Un froid à vous transpercer les os et à vous faire claquer les dents, et une neige qui ne voulait pas partir ont eu une foule de conséquences négatives. Une pénurie de sel de voirie dans certaines régions du Canada central a obligé les fournisseurs à faire des pieds et des mains pour trouver d’autres approvisionnements, et les consommateurs de propane et de gaz naturel ont pesté contre la flambée des prix. Les températures glaciales ont entraîné des niveaux record de consommation d’électricité, car il a fallu l’augmenter pour repousser le froid, et la facture des propriétaires de résidences et de locaux commerciaux a grimpé de 20 pour cent. Des pannes fréquentes d’électricité n’ont fait qu’empirer les choses. Le froid mordant a rendu la vie plus pénible que jamais aux sans‑abris. Les hôpitaux ont eu à traiter de plus nombreux cas d’engelures, d’hypothermie et de chutes sur des trottoirs et des rues glacés; la Société canadienne du sang a expérimenté une diminution importante du nombre de donateurs. La durée et la rigueur de l’hiver ont aussi entraîné une multiplication des cas de dépression et d’anxiété. Parfois, le froid intense a créé des cauchemars pour les transports. Les entreprises de remorquage n’arrivaient plus à répondre aux appels, et les attentes pour les appels non prioritaires du service routier atteignaient régulièrement cinq heures ou plus. Le froid extrême a aussi perturbé la circulation aérienne lorsque le plus grand aéroport du Canada, l’Aéroport international Pearson de Toronto, a dû fermer à cause de graves effets en chaîne pour l’aviation à l’échelle du pays.
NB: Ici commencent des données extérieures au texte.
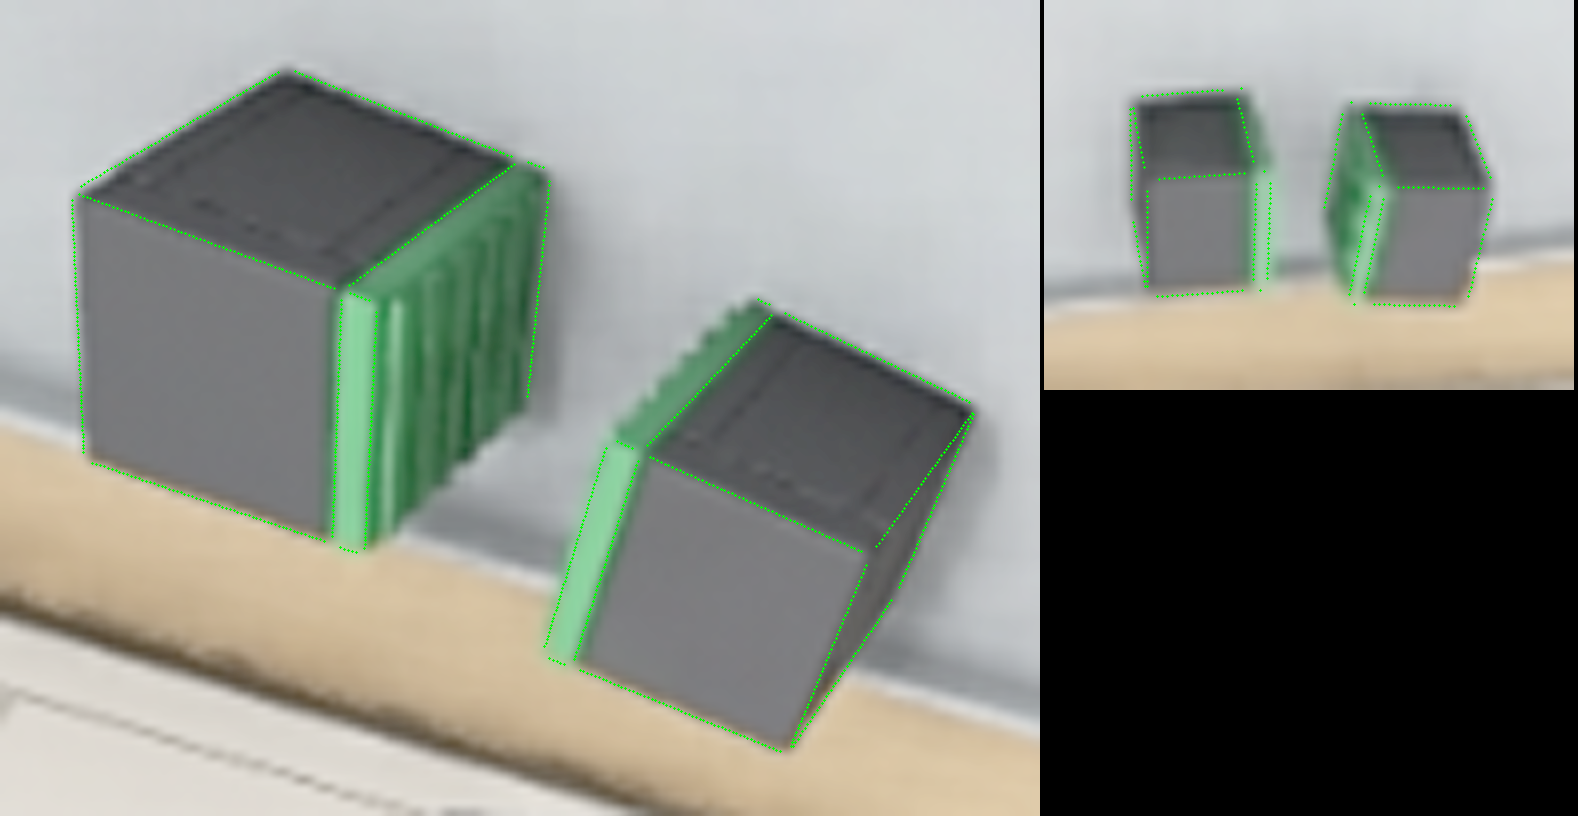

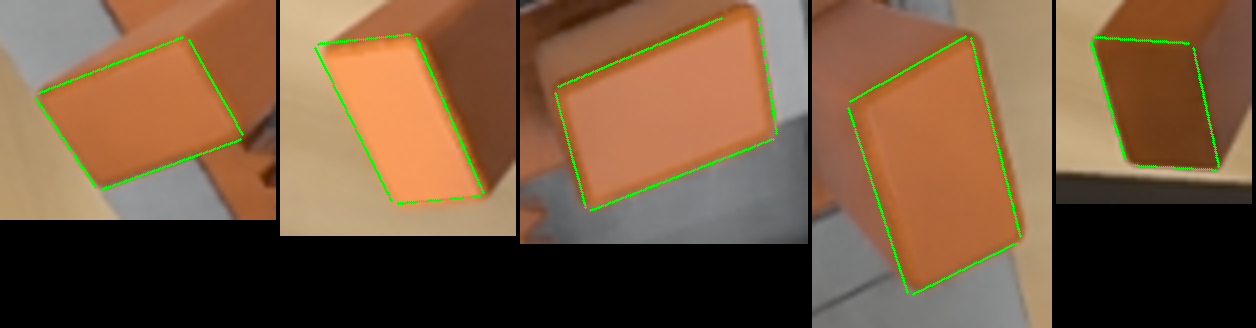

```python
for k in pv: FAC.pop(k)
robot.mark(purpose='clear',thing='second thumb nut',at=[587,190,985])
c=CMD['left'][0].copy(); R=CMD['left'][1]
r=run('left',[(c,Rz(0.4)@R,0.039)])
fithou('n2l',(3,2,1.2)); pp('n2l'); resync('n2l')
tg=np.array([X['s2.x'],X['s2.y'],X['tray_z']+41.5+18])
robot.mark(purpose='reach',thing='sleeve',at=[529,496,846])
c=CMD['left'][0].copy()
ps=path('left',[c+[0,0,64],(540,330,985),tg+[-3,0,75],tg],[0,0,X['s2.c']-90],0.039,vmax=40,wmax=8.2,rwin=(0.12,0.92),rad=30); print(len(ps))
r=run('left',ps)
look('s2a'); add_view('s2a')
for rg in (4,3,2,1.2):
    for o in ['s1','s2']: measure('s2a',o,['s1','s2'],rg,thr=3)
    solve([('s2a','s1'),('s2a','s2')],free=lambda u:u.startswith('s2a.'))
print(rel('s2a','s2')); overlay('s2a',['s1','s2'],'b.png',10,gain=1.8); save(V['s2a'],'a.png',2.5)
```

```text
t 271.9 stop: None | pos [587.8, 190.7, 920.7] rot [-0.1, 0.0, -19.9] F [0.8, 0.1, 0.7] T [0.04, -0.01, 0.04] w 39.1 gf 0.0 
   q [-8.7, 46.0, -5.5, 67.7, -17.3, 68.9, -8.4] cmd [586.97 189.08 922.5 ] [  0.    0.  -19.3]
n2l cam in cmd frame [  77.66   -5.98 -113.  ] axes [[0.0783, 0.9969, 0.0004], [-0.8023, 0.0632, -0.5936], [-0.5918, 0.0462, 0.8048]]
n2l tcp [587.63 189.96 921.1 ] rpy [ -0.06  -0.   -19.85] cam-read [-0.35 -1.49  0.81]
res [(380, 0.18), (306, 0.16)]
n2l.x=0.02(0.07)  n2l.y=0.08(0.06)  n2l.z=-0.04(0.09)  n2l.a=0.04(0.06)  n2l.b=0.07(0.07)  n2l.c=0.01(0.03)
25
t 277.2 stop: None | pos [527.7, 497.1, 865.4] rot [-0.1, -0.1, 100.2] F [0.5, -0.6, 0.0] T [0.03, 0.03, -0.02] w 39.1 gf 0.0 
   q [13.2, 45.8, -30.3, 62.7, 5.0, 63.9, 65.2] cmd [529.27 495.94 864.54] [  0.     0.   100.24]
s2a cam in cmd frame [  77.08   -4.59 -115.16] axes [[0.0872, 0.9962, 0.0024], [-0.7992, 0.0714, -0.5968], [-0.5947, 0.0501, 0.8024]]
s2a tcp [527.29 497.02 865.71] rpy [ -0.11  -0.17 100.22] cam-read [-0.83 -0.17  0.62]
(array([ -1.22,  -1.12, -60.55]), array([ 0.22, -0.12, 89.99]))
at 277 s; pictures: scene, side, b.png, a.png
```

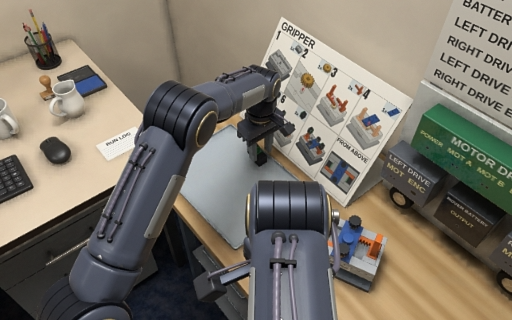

Courir sur la route glacée.

©Environnement Canada

Les plombiers n’auraient pas pu être plus occupés, avec les bornes-fontaines à dégeler, les tuyaux éclatés et les gicleurs brisés. Les propriétaires ont pris d’assaut les lignes téléphoniques d’urgence, pour signaler des conduites d’eau brisées et des toilettes gelées. Certains résidents de Winnipeg ont été privés d’eau pendant des mois, car les températures glaciales persistantes ont gelé le sol jusqu’à un ou deux mètres de profondeur. La ville a enregistré le plus grand nombre de conduites d’eau gelées en plus de 35 ans. Des centaines de tuyaux ont aussi gelé à Thunder Bay et à Kenora; cette dernière a été forcée d’émettre un avis d’ébullition de l’eau potable dans toute la ville. Les tuyaux gelés, avec de fortes chutes de neige et des facteurs éoliens transperçants, ont aussi contribué aux journées blanches pour les écoliers et aux annulations de divers événements, qui sont devenus monnaie courante dans tout l’Est canadien. Des conditions hivernales brutales ont aussi imposé leur tribut aux plantes et aux animaux.

Glace sur la rivière.

©Environnement Canada

La destruction par l’hiver a été particulièrement forte partout : les dommages aux terrains de golf ont coûté des millions de dollarsen perte de chiffre d’affaires et en réparations. L’industrie vinicole de l’Ontario a perdu des millions de dollars parce que le froid a eu raison de 60  à 95 pour cent des bourgeons des vignes. Dans certaines collectivités, les biologistes ont fait état d’une perte sans précédent d’arbres et d’arbustes d’ornement à cause des dommages causés par l’hiver, par le sel ou par dessiccation éolienne. À la ferme, le froid extrême a obligé les bovins à manger encore plus que d’habitude pour conserver leur chaleur. Les apiculteurs ont perdu jusqu’à 50 pour cent plus de ruches que l’hiver précédent. Les grands froids et la neige abondante ont aussi contribué à une baisse des populations de cerfs, tandis que les chauves-souris brunes sont littéralement tombées du plafond et sont mortes transpercées par le froid.